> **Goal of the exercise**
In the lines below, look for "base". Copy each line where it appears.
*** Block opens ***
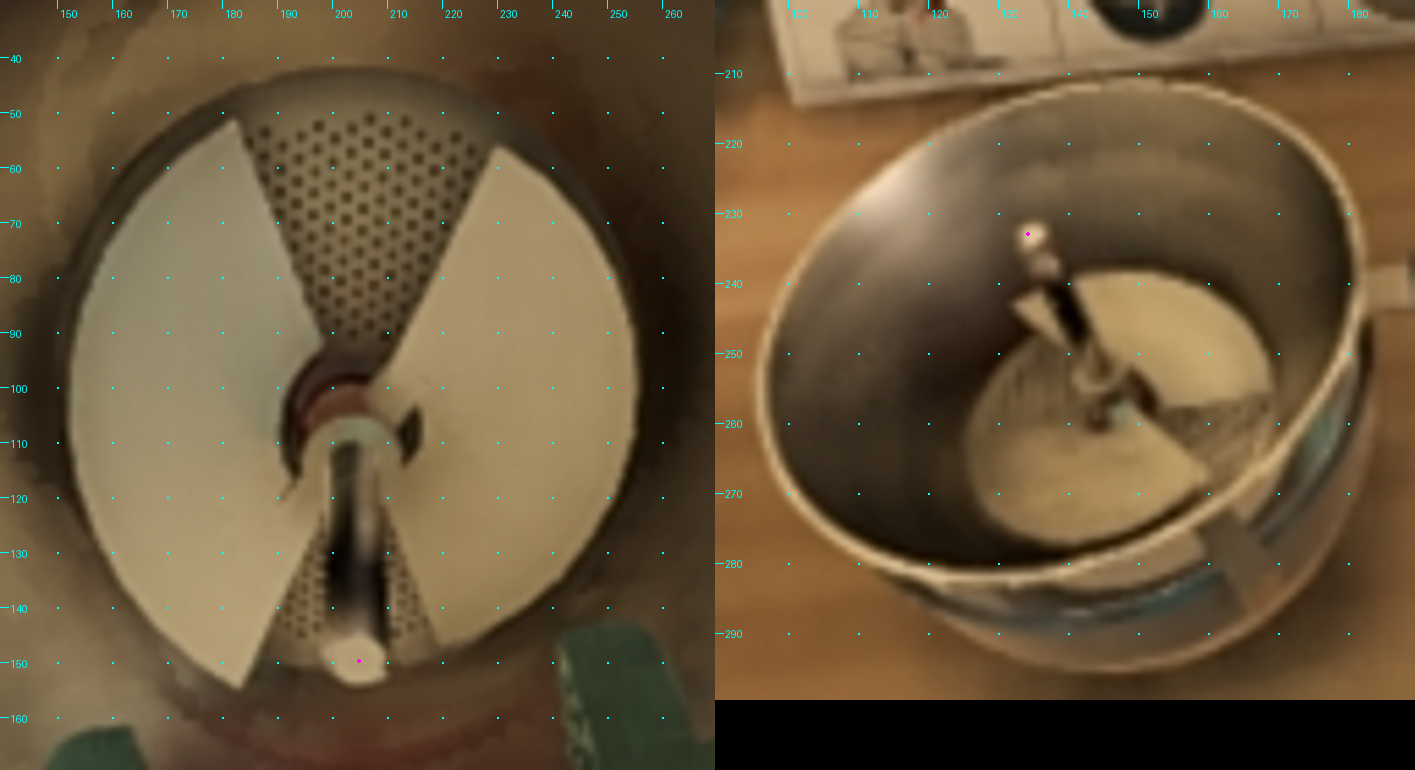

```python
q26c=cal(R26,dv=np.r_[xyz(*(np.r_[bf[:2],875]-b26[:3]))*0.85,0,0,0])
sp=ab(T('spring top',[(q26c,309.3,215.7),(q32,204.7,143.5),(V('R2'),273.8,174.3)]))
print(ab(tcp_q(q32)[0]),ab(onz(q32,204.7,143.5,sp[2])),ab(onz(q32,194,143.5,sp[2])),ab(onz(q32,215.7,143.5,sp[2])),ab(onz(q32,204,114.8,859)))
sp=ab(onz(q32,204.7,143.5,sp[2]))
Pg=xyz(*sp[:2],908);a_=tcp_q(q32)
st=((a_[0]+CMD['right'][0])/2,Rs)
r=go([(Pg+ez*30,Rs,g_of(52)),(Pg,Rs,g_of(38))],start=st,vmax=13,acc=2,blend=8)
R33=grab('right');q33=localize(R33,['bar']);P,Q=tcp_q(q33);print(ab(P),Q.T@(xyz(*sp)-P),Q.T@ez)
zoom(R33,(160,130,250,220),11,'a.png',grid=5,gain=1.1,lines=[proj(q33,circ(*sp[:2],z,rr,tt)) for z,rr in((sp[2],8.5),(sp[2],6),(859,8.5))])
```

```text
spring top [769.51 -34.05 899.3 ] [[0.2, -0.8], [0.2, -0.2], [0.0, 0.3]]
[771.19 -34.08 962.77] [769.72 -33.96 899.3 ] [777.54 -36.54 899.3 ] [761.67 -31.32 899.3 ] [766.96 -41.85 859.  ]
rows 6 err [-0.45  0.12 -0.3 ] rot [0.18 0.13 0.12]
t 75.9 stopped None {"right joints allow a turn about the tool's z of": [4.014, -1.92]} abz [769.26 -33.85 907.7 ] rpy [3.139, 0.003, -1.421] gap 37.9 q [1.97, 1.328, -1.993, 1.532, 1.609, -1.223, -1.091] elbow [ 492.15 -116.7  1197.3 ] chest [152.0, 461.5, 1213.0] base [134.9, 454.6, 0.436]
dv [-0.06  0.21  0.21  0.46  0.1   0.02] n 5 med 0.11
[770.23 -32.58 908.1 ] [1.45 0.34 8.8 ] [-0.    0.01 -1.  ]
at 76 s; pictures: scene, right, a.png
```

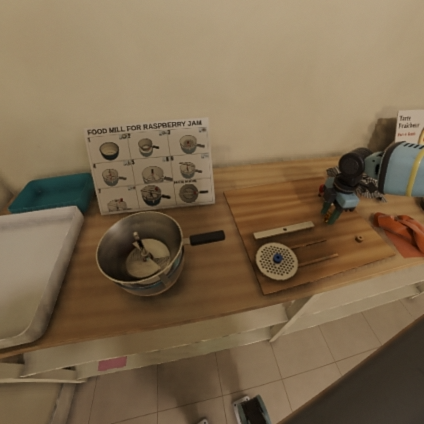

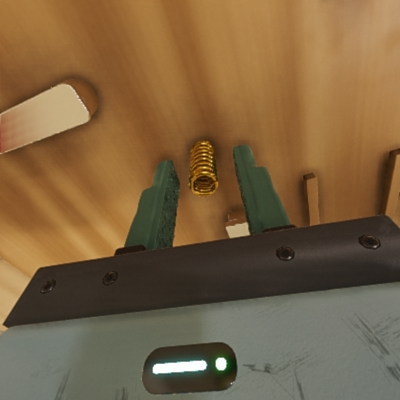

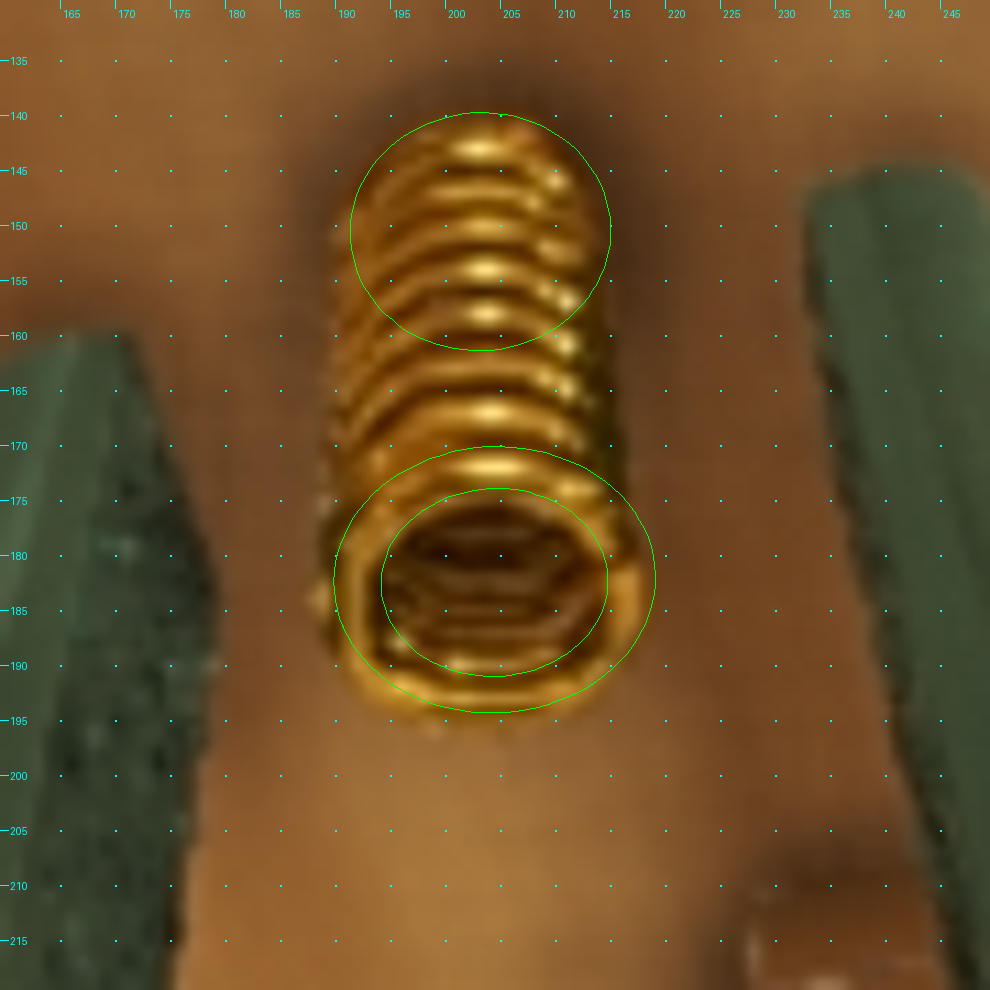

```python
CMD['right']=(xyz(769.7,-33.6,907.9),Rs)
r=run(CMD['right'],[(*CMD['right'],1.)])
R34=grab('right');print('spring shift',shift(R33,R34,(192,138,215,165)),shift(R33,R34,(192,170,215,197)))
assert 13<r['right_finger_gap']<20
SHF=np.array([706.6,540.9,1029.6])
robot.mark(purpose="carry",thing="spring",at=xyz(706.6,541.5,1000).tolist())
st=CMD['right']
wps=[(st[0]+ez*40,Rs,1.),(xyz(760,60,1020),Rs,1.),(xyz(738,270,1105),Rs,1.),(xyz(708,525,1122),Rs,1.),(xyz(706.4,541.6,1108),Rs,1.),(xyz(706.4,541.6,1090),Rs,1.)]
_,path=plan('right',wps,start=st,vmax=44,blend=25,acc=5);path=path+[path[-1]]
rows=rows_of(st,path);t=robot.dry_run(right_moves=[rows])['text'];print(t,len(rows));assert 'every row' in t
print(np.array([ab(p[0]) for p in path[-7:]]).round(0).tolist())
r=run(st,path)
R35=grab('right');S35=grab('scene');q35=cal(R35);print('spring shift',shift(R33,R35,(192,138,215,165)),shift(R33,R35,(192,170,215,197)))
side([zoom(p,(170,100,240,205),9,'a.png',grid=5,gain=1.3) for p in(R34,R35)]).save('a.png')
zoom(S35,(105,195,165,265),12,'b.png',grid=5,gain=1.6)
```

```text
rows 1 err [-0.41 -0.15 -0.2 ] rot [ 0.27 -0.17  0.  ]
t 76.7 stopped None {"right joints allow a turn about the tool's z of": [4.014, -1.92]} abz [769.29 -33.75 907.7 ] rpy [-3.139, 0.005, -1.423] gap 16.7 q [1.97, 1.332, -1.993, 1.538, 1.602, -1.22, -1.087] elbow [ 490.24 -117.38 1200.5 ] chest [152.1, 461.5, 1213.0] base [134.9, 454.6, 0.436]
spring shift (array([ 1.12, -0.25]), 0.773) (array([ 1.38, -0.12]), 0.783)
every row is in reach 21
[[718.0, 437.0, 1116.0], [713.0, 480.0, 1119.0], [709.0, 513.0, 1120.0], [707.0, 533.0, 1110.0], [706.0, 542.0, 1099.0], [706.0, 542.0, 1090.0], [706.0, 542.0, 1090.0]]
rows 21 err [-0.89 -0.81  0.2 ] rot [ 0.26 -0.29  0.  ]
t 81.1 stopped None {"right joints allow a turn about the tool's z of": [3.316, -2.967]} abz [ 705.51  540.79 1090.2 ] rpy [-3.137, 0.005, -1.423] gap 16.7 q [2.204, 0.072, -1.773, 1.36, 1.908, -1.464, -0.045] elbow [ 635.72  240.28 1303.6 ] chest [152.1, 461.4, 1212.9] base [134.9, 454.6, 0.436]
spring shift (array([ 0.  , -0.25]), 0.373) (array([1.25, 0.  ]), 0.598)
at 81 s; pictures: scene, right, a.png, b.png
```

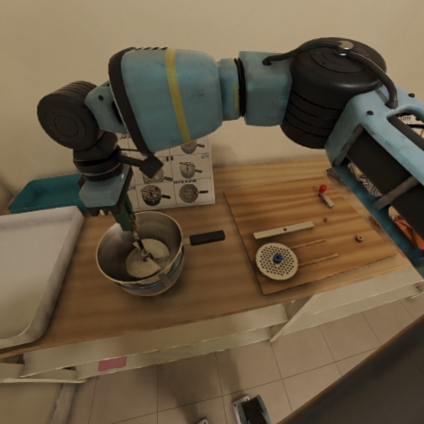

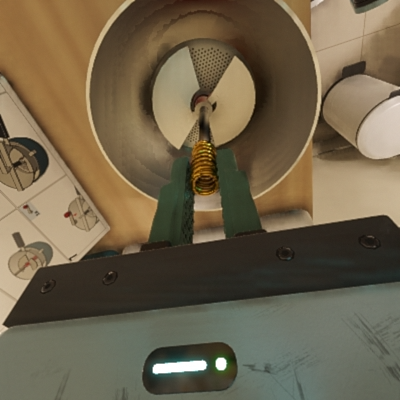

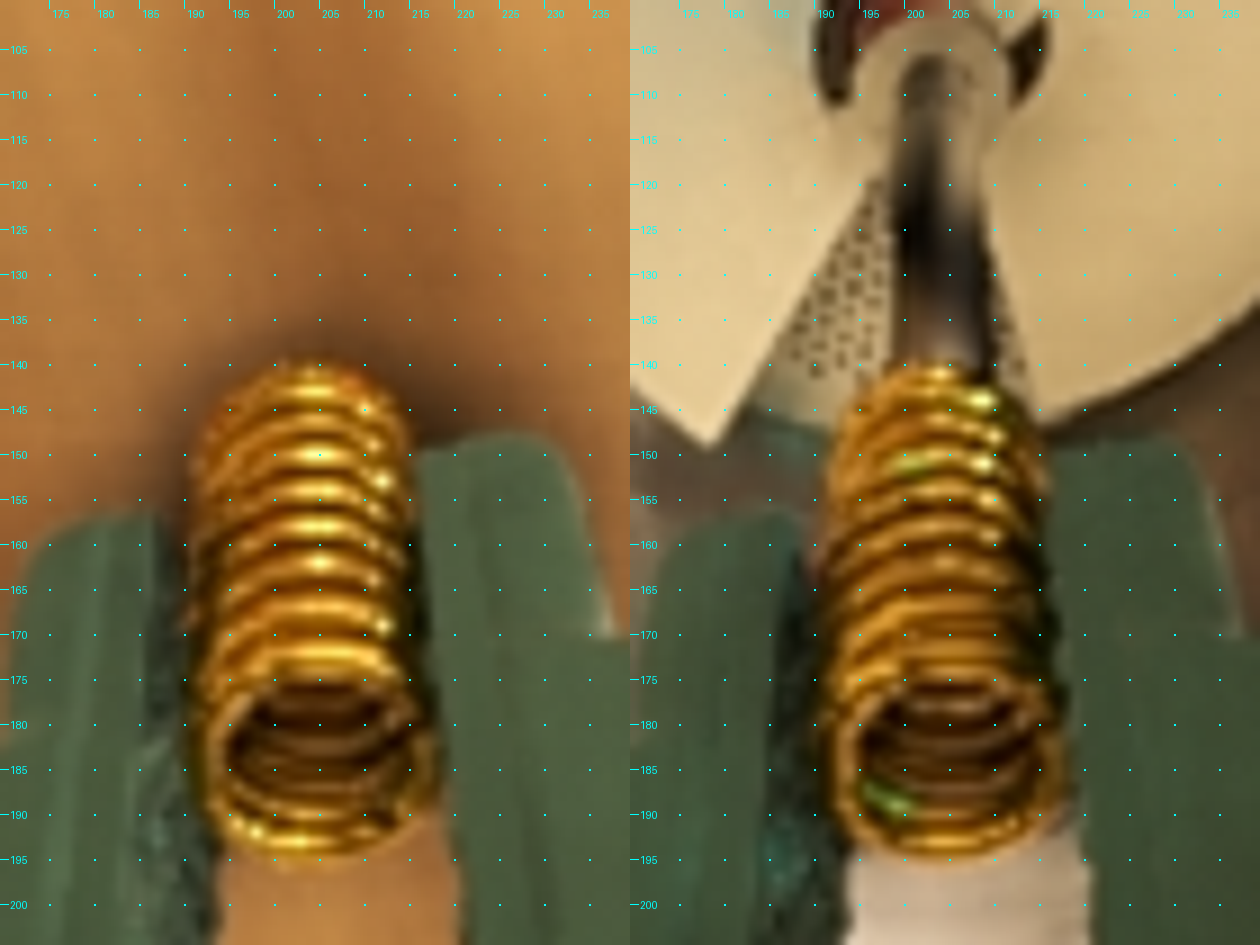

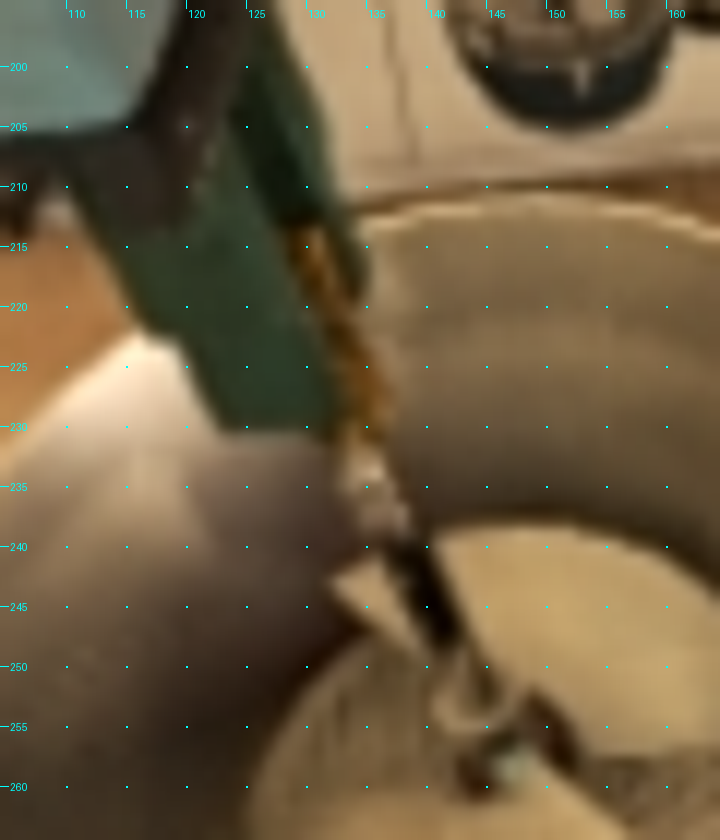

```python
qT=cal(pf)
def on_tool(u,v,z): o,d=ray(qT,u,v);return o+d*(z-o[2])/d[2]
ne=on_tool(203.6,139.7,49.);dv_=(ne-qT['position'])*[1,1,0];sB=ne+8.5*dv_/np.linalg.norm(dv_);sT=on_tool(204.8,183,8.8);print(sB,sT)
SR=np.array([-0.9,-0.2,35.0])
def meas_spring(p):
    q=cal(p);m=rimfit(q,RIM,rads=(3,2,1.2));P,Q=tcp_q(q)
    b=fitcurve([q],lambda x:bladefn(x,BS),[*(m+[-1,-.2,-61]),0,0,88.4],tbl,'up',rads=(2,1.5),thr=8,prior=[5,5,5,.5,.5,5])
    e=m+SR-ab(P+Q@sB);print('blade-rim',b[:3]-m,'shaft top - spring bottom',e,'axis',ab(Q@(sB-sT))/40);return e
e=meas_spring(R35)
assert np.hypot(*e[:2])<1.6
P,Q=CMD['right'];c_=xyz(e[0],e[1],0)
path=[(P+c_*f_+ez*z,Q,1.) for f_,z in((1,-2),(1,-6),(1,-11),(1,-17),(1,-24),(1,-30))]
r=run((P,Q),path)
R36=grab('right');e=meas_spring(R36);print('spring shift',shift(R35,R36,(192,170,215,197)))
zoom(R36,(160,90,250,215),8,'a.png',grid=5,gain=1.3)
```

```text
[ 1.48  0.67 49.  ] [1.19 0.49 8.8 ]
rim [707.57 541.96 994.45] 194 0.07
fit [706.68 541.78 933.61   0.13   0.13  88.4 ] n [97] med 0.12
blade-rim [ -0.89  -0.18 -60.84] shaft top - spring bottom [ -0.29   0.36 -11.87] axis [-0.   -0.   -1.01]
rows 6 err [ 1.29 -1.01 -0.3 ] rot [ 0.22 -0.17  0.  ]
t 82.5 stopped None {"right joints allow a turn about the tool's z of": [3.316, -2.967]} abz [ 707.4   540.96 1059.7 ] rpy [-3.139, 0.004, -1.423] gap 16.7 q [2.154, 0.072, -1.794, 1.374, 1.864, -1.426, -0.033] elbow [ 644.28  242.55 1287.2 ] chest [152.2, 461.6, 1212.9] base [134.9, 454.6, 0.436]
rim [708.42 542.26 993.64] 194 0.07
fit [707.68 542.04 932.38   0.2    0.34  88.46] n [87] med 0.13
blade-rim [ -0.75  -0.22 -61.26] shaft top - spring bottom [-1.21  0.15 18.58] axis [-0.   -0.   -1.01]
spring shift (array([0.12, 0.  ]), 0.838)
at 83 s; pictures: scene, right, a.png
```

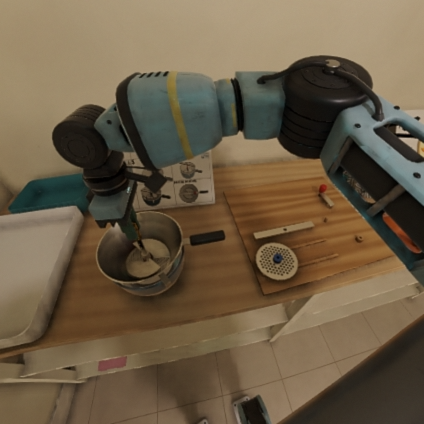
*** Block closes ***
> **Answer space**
t 75.9 stopped None {"right joints allow a turn about the tool's z of": [4.014, -1.92]} abz [769.26 -33.85 907.7 ] rpy [3.139, 0.003, -1.421] gap 37.9 q [1.97, 1.328, -1.993, 1.532, 1.609, -1.223, -1.091] elbow [ 492.15 -116.7  1197.3 ] chest [152.0, 461.5, 1213.0] base [134.9, 454.6, 0.436]
t 76.7 stopped None {"right joints allow a turn about the tool's z of": [4.014, -1.92]} abz [769.29 -33.75 907.7 ] rpy [-3.139, 0.005, -1.423] gap 16.7 q [1.97, 1.332, -1.993, 1.538, 1.602, -1.22, -1.087] elbow [ 490.24 -117.38 1200.5 ] chest [152.1, 461.5, 1213.0] base [134.9, 454.6, 0.436]
t 81.1 stopped None {"right joints allow a turn about the tool's z of": [3.316, -2.967]} abz [ 705.51  540.79 1090.2 ] rpy [-3.137, 0.005, -1.423] gap 16.7 q [2.204, 0.072, -1.773, 1.36, 1.908, -1.464, -0.045] elbow [ 635.72  240.28 1303.6 ] chest [152.1, 461.4, 1212.9] base [134.9, 454.6, 0.436]
t 82.5 stopped None {"right joints allow a turn about the tool's z of": [3.316, -2.967]} abz [ 707.4   540.96 1059.7 ] rpy [-3.139, 0.004, -1.423] gap 16.7 q [2.154, 0.072, -1.794, 1.374, 1.864, -1.426, -0.033] elbow [ 644.28  242.55 1287.2 ] chest [152.2, 461.6, 1212.9] base [134.9, 454.6, 0.436]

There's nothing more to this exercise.